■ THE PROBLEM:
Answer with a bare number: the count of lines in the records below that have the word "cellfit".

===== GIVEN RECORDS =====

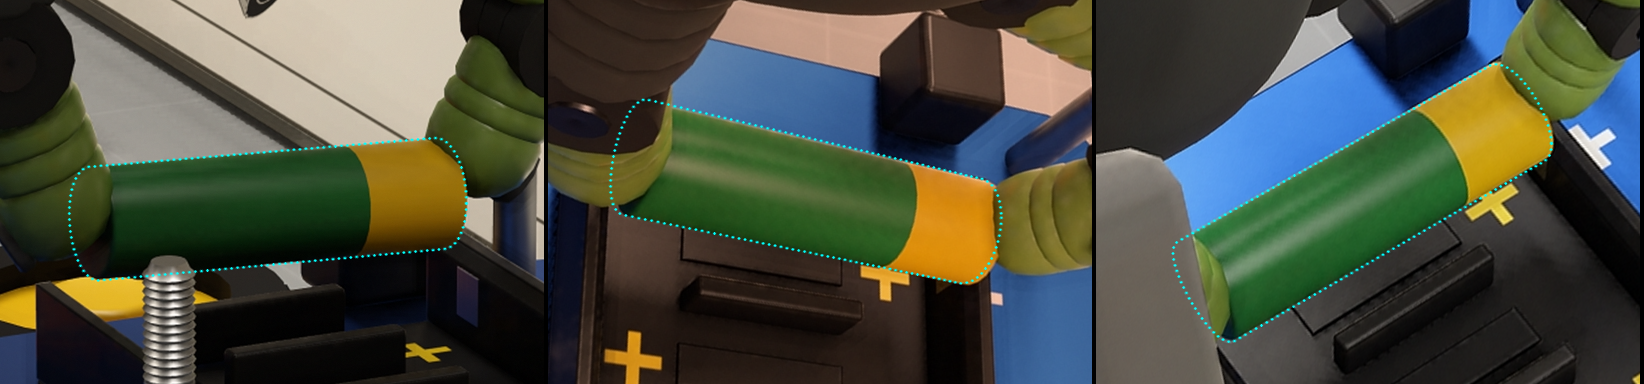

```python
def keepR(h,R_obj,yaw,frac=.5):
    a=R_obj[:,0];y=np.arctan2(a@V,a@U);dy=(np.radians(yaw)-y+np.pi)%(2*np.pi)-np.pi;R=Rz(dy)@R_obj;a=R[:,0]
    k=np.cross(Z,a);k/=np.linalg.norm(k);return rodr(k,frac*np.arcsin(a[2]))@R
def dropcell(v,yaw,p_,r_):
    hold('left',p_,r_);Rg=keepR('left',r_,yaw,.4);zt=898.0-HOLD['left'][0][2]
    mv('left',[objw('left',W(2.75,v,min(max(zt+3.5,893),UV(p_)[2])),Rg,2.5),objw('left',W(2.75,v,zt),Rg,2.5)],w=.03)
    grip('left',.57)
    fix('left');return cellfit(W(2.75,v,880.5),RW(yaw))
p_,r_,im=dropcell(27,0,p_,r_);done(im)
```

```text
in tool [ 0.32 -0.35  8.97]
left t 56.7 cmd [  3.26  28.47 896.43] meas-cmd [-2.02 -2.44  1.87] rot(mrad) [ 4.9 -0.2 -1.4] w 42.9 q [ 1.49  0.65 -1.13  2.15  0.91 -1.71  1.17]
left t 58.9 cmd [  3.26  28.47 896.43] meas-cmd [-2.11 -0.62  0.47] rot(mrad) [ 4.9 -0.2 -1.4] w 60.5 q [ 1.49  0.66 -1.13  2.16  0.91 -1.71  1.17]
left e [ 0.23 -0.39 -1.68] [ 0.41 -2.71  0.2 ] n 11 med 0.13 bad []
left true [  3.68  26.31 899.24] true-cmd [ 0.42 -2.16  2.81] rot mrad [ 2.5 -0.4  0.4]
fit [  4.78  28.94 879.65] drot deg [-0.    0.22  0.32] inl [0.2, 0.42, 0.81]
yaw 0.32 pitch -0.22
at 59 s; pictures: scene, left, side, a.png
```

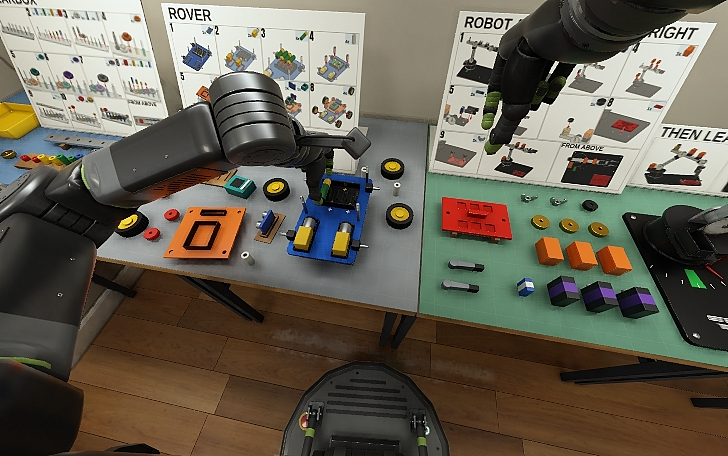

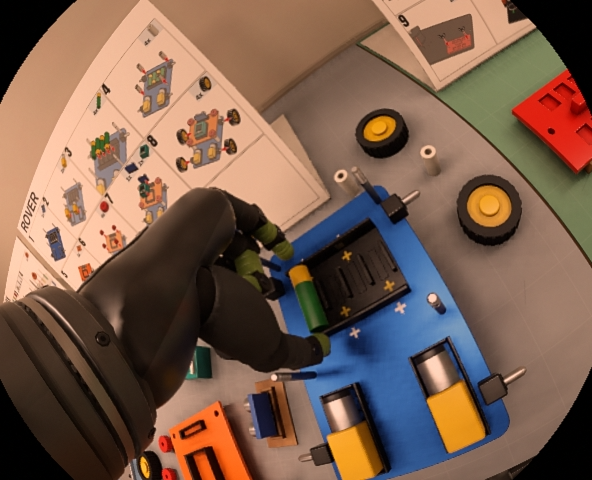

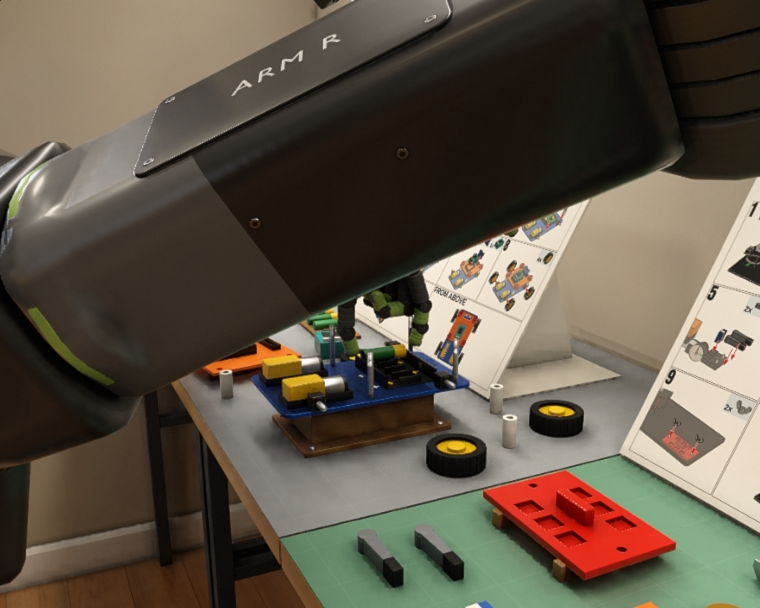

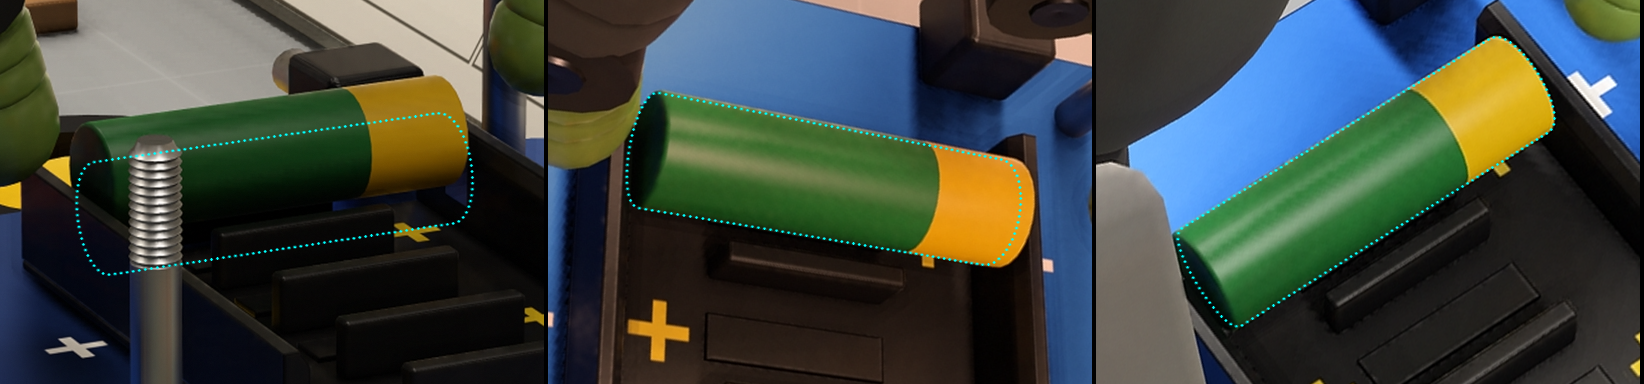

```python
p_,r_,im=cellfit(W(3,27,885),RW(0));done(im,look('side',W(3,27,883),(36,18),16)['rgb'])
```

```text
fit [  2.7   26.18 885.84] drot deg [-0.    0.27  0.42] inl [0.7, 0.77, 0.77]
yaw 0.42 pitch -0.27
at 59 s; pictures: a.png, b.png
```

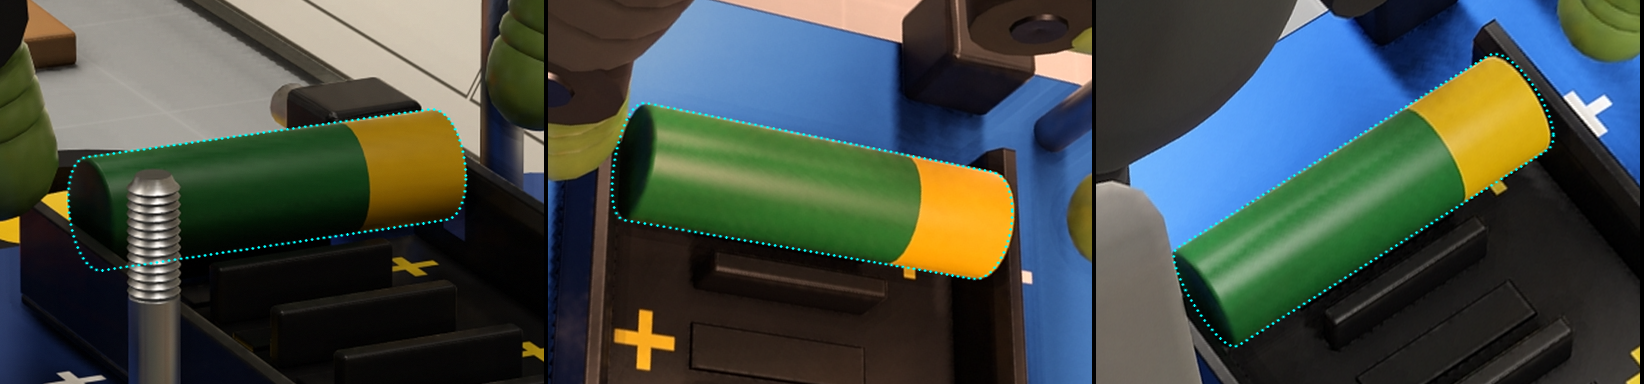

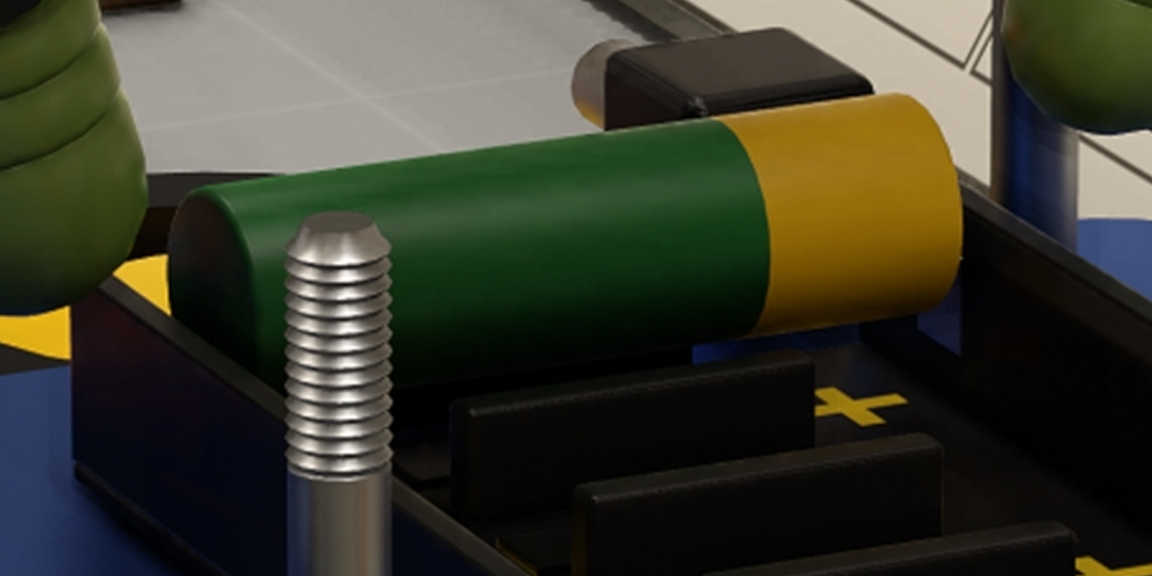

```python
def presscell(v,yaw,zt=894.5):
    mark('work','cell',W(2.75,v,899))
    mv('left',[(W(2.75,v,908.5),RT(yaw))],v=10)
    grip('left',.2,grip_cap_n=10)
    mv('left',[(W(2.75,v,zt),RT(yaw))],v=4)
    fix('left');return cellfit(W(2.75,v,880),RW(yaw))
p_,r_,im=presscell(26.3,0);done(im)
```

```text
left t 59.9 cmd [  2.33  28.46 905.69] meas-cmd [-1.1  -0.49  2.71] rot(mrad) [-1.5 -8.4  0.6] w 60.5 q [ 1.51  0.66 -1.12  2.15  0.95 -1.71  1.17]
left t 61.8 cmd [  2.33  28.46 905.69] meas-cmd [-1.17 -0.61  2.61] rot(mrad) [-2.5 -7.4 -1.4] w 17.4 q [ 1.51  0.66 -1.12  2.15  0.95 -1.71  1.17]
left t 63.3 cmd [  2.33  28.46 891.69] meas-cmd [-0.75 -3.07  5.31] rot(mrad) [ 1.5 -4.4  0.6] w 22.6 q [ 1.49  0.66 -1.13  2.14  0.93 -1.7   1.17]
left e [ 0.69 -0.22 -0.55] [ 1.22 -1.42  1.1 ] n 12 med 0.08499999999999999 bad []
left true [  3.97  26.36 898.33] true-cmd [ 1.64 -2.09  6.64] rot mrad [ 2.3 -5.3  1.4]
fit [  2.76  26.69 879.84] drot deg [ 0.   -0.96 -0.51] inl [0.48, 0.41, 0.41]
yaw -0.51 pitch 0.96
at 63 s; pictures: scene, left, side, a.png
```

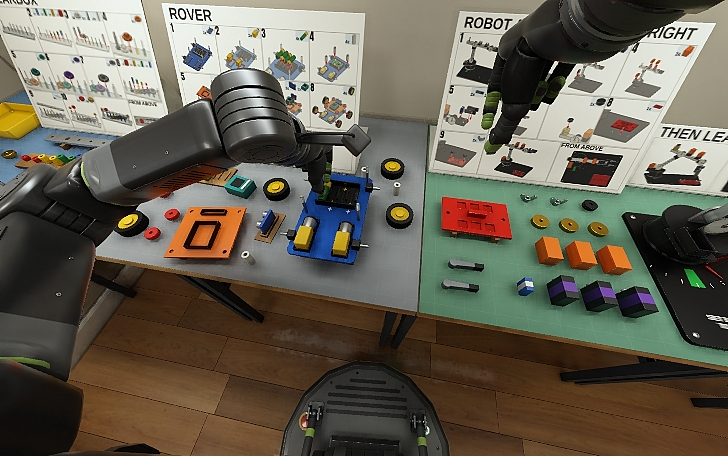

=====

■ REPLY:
3